Время шло, люди ждали, затаив дыхание.

- Все письма подлинные, - прошептал Корцелиус. - Готов прозаложить свою бессмертную душу.

Бут, снова оказавшийся рядом с нами, бросил Кемене и офицеру из ГСГ-9 предупреждающий взгляд, о смысле которого я, не подозревавший, что здесь игра идет краплеными картами, не догадывался. Все выглядело так, будто светлые головы города с напряжением всех сил, но уверенно идут к цели.

Как бы там ни было, нервничали все.

Корцелиус покусывал ногти.

Кемена достал из кармана связку ключей и без конца вертел ее.

Лаикенау снял с отворота пиджака значок члена СДПГ, начал тыкать им в мешок с песком.

Штоффреген бросал камешки в маленькое отверстие между мешками с песком и попытался с расстояния метров в пять попасть в консервную банку.

Доктор Ентчурек внимательно оглядывал толпу в поисках знакомых лиц.

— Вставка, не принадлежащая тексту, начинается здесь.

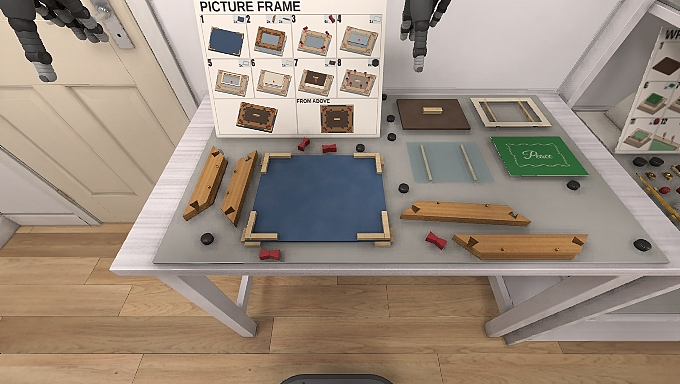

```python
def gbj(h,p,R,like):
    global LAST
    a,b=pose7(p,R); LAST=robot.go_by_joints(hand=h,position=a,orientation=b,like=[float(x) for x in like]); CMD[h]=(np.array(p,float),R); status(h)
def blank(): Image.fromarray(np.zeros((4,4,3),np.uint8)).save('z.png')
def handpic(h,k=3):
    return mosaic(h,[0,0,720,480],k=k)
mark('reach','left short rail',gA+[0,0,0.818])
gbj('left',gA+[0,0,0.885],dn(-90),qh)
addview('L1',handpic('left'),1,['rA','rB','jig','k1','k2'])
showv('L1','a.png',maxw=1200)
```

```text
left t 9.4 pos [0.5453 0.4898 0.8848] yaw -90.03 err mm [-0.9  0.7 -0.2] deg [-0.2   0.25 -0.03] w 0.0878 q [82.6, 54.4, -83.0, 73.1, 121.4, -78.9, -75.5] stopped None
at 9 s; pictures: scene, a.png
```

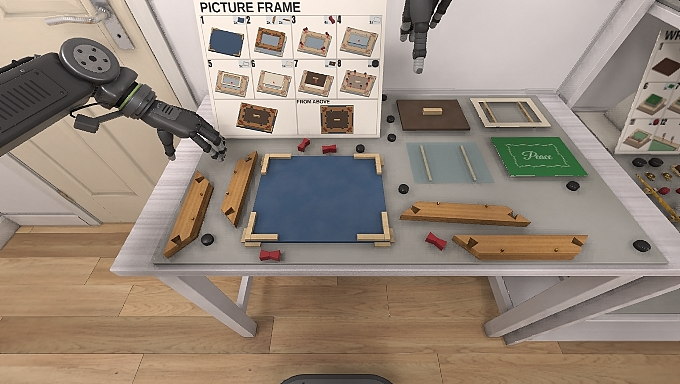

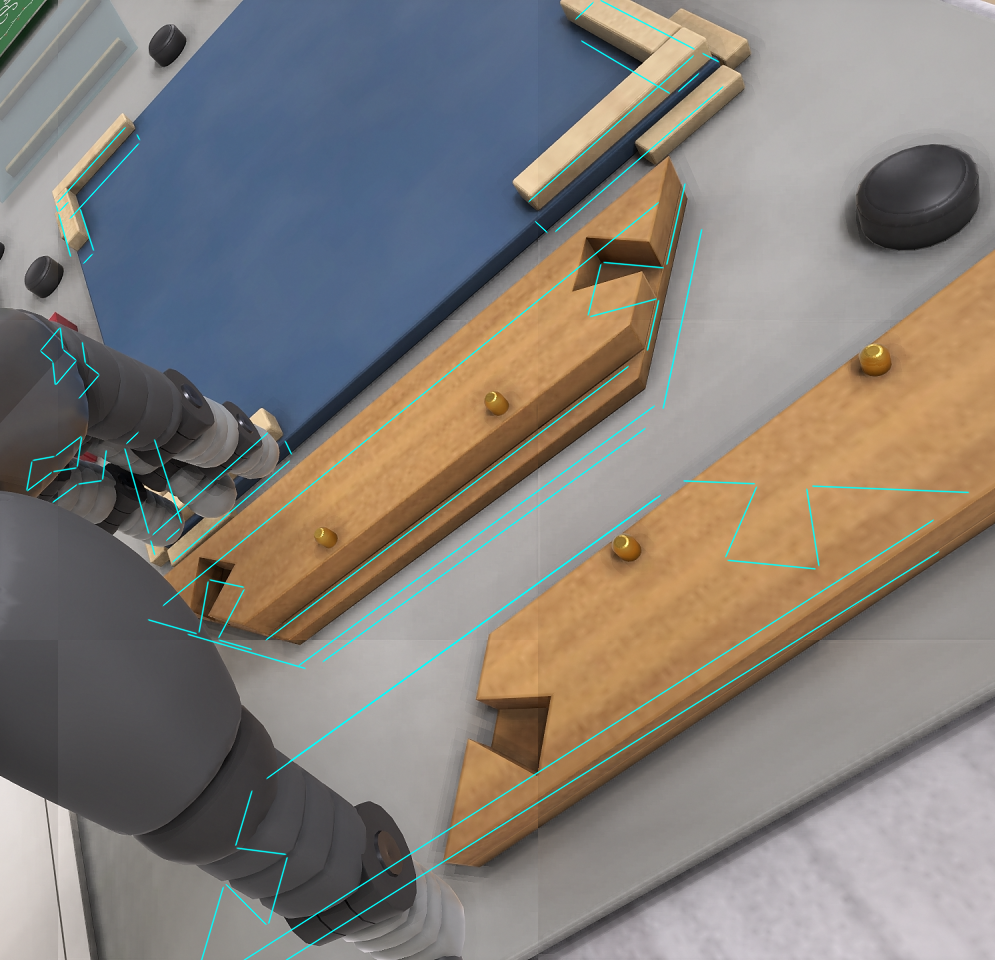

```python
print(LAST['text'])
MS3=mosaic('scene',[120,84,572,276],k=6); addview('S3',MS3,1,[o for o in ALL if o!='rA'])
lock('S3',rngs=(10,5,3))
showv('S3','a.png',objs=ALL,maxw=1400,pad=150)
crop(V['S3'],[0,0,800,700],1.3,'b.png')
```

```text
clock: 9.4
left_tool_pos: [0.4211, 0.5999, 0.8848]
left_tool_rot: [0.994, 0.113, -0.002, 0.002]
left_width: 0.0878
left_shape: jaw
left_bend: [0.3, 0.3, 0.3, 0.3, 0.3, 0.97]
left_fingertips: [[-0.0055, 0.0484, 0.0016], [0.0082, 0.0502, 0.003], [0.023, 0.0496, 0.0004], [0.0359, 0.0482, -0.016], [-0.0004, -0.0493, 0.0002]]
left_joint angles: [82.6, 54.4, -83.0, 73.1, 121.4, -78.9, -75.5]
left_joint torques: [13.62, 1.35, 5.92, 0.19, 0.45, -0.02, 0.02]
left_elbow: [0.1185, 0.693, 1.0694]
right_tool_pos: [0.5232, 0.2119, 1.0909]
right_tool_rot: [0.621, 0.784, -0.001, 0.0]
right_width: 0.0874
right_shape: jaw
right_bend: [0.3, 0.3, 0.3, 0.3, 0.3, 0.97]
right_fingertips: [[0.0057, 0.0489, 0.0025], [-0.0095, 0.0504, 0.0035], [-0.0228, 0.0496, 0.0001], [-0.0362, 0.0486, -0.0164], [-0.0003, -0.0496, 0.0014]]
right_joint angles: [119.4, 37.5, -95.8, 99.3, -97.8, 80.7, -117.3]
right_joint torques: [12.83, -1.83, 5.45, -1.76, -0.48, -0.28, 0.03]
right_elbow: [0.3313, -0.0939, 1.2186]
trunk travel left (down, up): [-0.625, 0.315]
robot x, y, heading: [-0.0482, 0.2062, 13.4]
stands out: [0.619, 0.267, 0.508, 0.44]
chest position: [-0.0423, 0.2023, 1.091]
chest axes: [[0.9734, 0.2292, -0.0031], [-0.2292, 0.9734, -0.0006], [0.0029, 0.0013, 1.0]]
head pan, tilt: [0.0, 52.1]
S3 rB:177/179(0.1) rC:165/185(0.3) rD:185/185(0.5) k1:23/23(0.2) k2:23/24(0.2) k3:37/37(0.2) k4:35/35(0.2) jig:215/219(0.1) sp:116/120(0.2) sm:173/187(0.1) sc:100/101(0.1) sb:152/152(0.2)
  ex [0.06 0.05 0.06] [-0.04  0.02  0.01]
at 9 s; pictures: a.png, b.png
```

Старший викарий церкви Св. Матфея Карл Отто Фостееи закрыл глаза и беспрерывно теребил кончик своего темно-красного галстука.

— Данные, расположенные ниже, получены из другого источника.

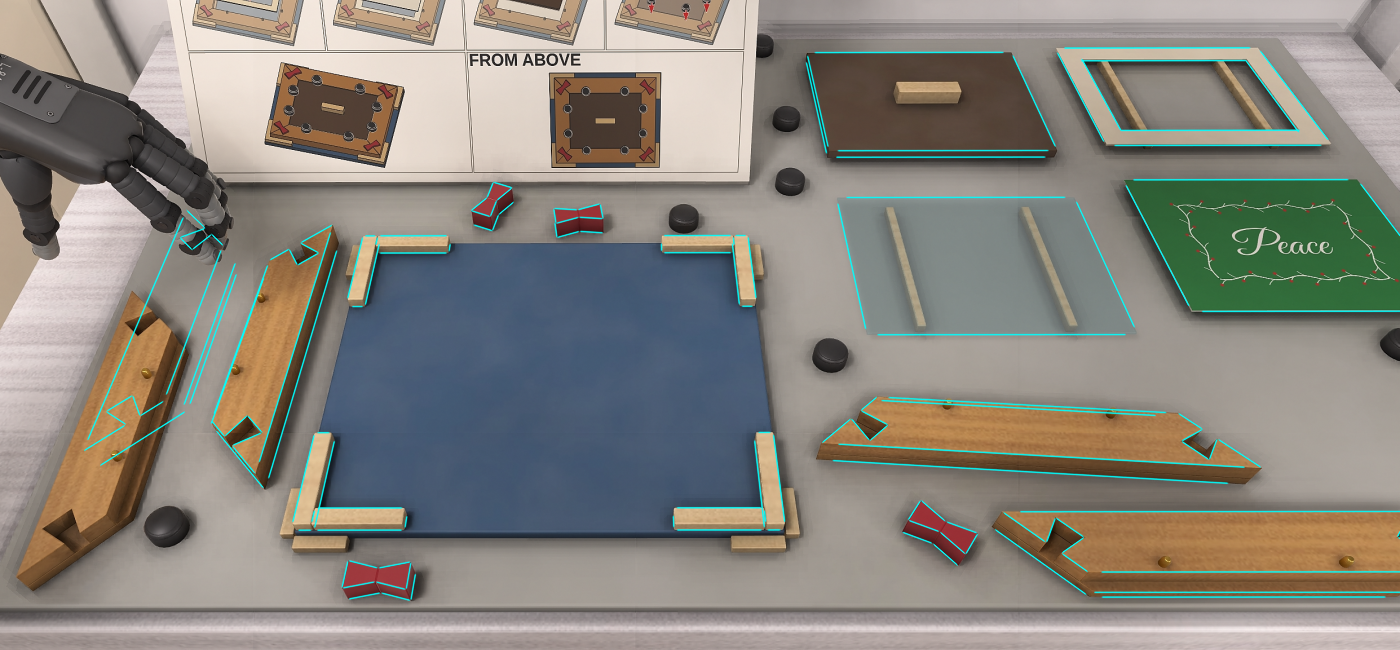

Офицер из спецгруппы Геншера выдвинул антенну радиоприемника, снова задвинул внутрь, вытащил, снова задвинул…

Бут снял с запястья золотые часы, прижал к правому уху, встряхнул их, завел, опять приложил к уху.

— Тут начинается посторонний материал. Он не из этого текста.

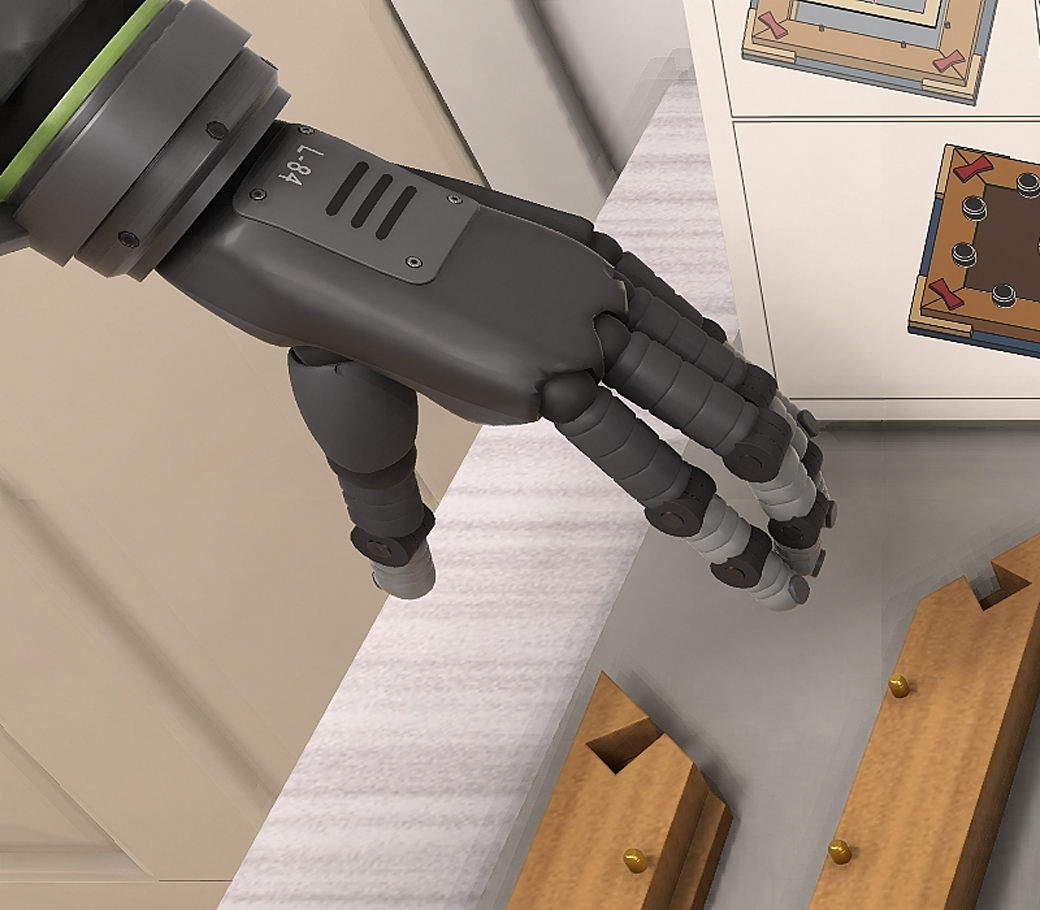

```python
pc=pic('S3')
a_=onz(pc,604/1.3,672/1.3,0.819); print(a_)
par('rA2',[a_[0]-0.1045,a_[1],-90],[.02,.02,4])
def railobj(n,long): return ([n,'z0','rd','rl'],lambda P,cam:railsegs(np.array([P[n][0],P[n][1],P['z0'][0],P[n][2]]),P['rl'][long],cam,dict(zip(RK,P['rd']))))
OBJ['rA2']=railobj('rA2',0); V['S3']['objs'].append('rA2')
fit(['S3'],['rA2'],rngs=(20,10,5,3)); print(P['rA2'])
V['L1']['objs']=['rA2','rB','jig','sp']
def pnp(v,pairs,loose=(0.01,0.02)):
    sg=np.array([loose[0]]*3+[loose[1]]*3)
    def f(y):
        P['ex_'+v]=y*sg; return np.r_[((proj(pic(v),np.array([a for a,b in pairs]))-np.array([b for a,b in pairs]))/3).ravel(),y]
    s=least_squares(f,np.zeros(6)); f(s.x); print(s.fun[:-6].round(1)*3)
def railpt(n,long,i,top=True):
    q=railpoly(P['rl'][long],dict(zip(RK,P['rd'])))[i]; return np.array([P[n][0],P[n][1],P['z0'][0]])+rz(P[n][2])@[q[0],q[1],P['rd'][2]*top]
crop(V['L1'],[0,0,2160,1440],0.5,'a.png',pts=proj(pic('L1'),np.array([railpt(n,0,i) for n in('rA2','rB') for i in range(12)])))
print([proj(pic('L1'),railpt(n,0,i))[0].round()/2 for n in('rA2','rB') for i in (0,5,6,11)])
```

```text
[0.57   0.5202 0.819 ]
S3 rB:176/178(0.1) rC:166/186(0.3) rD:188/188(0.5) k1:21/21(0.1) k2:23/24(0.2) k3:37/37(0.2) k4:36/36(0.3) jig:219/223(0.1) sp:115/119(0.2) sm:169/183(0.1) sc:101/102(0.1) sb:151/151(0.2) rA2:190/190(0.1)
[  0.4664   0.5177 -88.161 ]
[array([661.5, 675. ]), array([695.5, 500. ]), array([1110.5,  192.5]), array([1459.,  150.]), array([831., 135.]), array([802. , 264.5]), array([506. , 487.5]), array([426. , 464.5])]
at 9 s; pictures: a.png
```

Я достал из кармана записную книжку с календариком, чтобы проверить, на какой день в этом году выпадет сочельник, на понедельник или на вторник.

А потом - целую вечность спустя - Плаггенмейер поднял голову.

Губы его шевелились, но мы ничего не слышали. Изображение без звука, как иногда в кино.

Но вот контакт в нем восстановился. Слова, донесшиеся до нас, прозвучали как крик дикой птицы.

- Это фальшивка!

Никто из стоявших рядом со мной не пошевелился, никто не знал, как на эти слова реагировать. Ропот толпы был невнятным.

Первым овладел собой Корцелиус.

- Клянусь тебе, Берти, письма подлинные! Это не фальшивка! Не махинация! Сравни почерк!

- Почерк Блеквеля, не спорю, - крикнул нам Плаггенмейер. - Сразу видно. Но снимки, фотографии - подделаны. Блеквель жив. И когда я выйду отсюда, он скажет, будто написал все это, лишь бы спасти школьников, а раз так - письмо не считается.

- Он мертв! - заорал Кемена. - Заверяю вас от имени городских властей как чиновник.

Корцелиус снова взял мегафон в руки.

- Берти, Блеквель мертв, я видел его труп, говорил с его женой. Она в безутешном горе - притвориться так невозможно.

- Все равно - что-то тут нечисто!

- Боже мой, Берти, я тебя не понимаю. Ты требовал, чтобы был найден убийца Коринны. Теперь известно, кто он. Чего же ты еще хочешь? Не упрямься!

- Если Блеквель действительно мертв, значит, письмо подделано. Почерк можно подделать. Вот здесь написано: "Я сожалею о случившемся от всего сердца".

- Да. Разве он не мог этого написать? Почему? - спросил Бут.

- Потому, что из всех, кого я знал, Блеквель был самой подлой свиньей. Он никогда в жизни ни о чем не жалел. И уж ни за что не стал бы писать об этом.

- Но вот написал же черным по белому. В каждом человеке можно ошибиться, разве не так? - не сдавался Бут.

- Меня вам не провести, со мной у вас эти штучки не пройдут!

- Берти, я… - сделал последнюю отчаянную попытку Корцелиус. - Берти, я клянусь тебе: убийца Коринны покончил с собой. Ты победил! А теперь выходи!

- Покончил с собой? Чтобы Блеквель, этот жалкий трус, да покончил с собой? Никогда не поверю! Ну, положим, если бы против него имелись факты. Неопровержимые доказательства. Но ведь их ни у кого нет. По какой такой причине ему накладывать на себя руки?

- Его совесть…

- Откуда она у него? У него скорее третья рука выросла бы, чем совесть заговорила.

- Значит, это был несчастный случай! - сказал

Корцелиус. - Но в любом случае - убийца Коринны мертв!

- Несчастный случай? Зачем ему тогда было оставлять прощальное письмо? Разве мы знаем заранее, когда произойдет несчастный случай?